Why doesn’t an Excel/VBA user defined default property that returns a Range behave like a Range?

calendar_today Asked Dec 16, 2012
thumb_up 4 upvotes
history Updated April 16, 2026

Question posted 2012 · +8 upvotes

A property in an Excel/VBA class I’m writing returns a Range. I made it the default property for the class using the technique described at http://www.cpearson.com/excel/DefaultMember.aspx. I expected to use all the Range class’s built-in properties and methods with objects of my class without specifying the property explicitly. It doesn’t work. Here are a couple of much simpler classes to illustrate. (These listings are the exported source viewed with a text editor since VBA’s editor hides the Attribute statements.)

' clsDefLong:    This class just verifies that default properties work as I expected.
Public Property Get DefProp() As Long
Attribute DefProp.VB_UserMemId = 0
    DefProp = 125
End Property

' clsDefRange:  This class is identical except the default property returns a Range.
Public Property Get DefProp() As Range
Attribute DefProp.VB_UserMemId = 0
    Set DefProp = ActiveCell
End Property

Here’s a Sub in a normal module to instantiate and test the classes. The comments indicate what happens when I single step through it:

Sub DefTest()
    Dim DefRange As New clsDefRange, DefLong As New clsDefLong
    Debug.Print DefLong.DefProp         '(1) Displays 125. Verifies the class behaves as intended.
    Debug.Print DefLong                 '(2) Same as (1).
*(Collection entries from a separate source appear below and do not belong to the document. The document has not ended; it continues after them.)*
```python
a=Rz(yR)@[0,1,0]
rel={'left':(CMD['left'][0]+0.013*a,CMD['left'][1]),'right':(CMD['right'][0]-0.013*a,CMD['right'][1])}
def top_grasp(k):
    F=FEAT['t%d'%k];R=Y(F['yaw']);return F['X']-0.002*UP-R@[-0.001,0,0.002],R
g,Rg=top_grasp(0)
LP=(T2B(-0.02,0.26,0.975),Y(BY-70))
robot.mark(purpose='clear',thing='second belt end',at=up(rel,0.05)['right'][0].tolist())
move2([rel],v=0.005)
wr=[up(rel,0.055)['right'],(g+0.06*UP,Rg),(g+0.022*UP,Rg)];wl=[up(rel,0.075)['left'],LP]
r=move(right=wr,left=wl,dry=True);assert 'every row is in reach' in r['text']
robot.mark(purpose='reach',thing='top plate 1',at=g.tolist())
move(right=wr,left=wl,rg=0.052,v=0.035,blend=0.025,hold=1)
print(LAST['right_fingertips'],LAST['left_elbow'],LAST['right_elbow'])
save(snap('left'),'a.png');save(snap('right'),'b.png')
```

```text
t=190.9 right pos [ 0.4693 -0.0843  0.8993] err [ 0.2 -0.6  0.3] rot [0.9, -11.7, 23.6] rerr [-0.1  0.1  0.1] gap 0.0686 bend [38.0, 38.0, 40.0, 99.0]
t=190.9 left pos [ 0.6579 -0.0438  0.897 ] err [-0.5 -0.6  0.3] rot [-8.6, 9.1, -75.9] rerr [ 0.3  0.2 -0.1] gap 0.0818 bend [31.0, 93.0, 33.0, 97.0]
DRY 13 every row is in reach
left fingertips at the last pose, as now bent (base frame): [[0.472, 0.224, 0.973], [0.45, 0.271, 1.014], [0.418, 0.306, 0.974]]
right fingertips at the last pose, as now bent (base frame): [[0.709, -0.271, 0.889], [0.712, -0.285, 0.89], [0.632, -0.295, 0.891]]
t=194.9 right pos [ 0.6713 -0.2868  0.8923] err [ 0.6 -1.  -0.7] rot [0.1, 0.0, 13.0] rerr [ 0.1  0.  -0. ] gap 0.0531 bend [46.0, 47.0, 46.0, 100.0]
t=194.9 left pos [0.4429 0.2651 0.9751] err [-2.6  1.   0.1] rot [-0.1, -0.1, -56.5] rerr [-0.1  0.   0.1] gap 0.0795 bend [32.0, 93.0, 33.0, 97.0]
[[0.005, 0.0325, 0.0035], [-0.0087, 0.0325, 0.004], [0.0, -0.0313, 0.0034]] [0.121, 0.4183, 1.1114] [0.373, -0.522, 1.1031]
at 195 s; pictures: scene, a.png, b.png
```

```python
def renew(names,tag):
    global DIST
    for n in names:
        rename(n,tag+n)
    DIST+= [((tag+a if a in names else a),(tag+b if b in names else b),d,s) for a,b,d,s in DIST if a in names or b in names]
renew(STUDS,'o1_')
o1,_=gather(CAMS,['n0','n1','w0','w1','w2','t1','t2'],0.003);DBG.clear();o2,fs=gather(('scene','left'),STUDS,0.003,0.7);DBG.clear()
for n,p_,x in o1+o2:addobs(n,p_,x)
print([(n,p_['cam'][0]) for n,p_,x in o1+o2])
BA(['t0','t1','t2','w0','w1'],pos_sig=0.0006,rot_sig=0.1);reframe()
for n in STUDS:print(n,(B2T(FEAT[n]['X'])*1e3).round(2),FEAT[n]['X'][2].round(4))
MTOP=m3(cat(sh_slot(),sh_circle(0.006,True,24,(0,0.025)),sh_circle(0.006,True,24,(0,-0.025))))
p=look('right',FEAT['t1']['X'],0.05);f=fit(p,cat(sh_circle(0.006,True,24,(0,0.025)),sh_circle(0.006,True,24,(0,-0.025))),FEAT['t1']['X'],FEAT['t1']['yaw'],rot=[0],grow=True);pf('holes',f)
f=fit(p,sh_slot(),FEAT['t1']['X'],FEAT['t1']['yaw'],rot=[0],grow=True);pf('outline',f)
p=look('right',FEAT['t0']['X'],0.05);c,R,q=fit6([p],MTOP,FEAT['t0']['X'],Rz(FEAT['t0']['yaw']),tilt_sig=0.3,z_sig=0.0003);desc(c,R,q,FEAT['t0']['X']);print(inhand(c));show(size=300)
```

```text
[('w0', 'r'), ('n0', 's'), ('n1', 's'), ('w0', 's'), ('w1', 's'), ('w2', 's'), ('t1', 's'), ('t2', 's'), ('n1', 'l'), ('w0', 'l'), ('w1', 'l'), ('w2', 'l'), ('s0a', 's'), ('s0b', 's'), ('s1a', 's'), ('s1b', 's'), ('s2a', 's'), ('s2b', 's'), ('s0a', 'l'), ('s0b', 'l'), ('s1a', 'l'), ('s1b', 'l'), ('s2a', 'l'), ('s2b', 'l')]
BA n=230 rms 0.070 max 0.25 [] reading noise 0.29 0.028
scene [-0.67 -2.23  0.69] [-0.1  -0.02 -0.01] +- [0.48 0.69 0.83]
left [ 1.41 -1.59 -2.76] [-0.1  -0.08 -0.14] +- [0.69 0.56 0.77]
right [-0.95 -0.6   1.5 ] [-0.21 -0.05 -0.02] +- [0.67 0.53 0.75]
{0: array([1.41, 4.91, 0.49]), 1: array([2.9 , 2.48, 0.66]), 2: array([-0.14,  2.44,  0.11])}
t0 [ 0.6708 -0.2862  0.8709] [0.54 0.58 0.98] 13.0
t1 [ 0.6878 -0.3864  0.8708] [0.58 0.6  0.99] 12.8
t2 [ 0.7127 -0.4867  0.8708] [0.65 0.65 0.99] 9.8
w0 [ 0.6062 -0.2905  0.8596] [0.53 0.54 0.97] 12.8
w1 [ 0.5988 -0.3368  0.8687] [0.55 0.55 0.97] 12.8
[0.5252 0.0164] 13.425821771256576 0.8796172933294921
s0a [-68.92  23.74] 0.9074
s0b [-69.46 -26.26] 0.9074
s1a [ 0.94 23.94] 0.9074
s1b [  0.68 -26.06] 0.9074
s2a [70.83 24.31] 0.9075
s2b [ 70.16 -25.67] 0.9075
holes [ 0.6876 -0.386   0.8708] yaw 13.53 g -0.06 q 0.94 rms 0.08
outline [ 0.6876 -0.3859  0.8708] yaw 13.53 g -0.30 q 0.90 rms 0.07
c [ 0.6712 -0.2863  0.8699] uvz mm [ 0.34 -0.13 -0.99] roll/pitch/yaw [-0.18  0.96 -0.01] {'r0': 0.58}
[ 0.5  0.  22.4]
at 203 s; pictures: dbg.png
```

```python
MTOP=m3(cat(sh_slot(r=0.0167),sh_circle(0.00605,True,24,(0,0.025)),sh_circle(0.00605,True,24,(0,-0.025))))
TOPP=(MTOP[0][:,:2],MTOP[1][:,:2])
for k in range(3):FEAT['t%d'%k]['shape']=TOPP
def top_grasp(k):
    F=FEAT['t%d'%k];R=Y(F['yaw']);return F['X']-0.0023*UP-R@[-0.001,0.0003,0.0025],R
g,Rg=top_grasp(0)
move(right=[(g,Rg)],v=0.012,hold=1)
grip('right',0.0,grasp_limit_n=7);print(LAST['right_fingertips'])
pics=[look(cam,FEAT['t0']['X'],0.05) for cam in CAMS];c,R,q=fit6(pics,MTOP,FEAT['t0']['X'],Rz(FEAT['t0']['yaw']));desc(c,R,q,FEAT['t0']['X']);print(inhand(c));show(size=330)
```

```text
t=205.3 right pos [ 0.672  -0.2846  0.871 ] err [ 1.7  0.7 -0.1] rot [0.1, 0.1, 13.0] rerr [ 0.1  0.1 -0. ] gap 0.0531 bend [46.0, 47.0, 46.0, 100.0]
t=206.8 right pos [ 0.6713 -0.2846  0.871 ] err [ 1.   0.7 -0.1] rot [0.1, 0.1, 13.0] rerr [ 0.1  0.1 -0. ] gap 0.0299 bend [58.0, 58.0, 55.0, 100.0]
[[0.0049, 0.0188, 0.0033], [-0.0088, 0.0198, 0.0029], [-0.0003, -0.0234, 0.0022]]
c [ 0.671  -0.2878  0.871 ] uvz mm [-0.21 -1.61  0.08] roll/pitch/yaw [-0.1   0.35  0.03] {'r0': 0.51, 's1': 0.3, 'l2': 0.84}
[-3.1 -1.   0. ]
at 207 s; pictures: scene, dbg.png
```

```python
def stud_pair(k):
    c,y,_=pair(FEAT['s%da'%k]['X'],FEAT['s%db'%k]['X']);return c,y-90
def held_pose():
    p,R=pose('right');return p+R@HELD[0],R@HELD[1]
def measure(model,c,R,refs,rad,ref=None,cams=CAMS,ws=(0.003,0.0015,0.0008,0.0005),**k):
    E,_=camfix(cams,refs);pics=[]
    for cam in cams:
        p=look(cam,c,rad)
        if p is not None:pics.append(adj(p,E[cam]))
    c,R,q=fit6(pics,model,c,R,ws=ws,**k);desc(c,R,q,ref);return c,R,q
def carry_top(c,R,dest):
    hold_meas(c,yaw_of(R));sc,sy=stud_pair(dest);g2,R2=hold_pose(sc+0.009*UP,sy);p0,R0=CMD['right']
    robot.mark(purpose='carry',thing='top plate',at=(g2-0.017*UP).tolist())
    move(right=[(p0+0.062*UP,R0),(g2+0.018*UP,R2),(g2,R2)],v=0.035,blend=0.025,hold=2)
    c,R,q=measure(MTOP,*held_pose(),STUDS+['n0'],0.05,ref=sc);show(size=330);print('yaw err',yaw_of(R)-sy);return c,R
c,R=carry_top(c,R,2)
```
Verifies VBA uses the DefProp property as the default.
    Debug.Print DefRange.DefProp.Value  '(3) Displays the ActiveCell content. Verifies that this class works as intended.
    Debug.Print DefRange.DefProp        '(4) Same as (3). Verifies VBA knows DefProp returns a Range without further prompting.
    Debug.Print DefRange                '(5) Aborts with the messge "Run-time error '13': Type mismatch"
 End Sub

Why doesn’t DefRange in statement (5) behave just like DefRange.DefProp in statement (4)?

If I change statement (5) to:

Debug.Print DefRange.Cells(1, 1) 

The compiler selects “.Cells”, says “Compile error: Method or data member not found” and stops so the problem is in the object model – not just something getting messed up at run-time. Am I doing something wrong? Or isn’t it possible to have a default property that returns a Range? How about other built-in classes? User defined classes?

Accepted answer +4 upvotes

Debug.Print DefRange

This seems like you’re asking it to chain default properties and it won’t do it. You can only pull the default property from the object you provide. In this case, you’re returning a range object and that can’t be printed. VBA won’t go to the next level to see if the default property returns an object and if that object type has a default property. I suppose if it did, you could create an infinite loop – two objects each the result of the default property of the other.

Debug.Print DefRange.Cells(1, 1) 

No default property will insert itself into a dot-chain. I assume this is because if DefRange did have a Cells property of its own, which would it use? I can’t think of any objects in Excel’s model that behave this way. You can use this

Debug.Print DefRange(1,1)

This seems to be an example of chaining default properties, which I said it wouldn’t do. I guess the (1,1) is enough to jump start the chain again. DefRange returns a range object, (1,1) returns a range object, and the Value (default) property is returned.

Interesting question. I wonder if the default property feature was built this way intentionally or it’s just the way it worked out.

3 code variants in this answer

  • Variant 1 — 1 lines, starts with Debug.Print DefRange
  • Variant 2 — 1 lines, starts with Debug.Print DefRange.Cells(1, 1)
  • Variant 3 — 1 lines, starts with Debug.Print DefRange(1,1)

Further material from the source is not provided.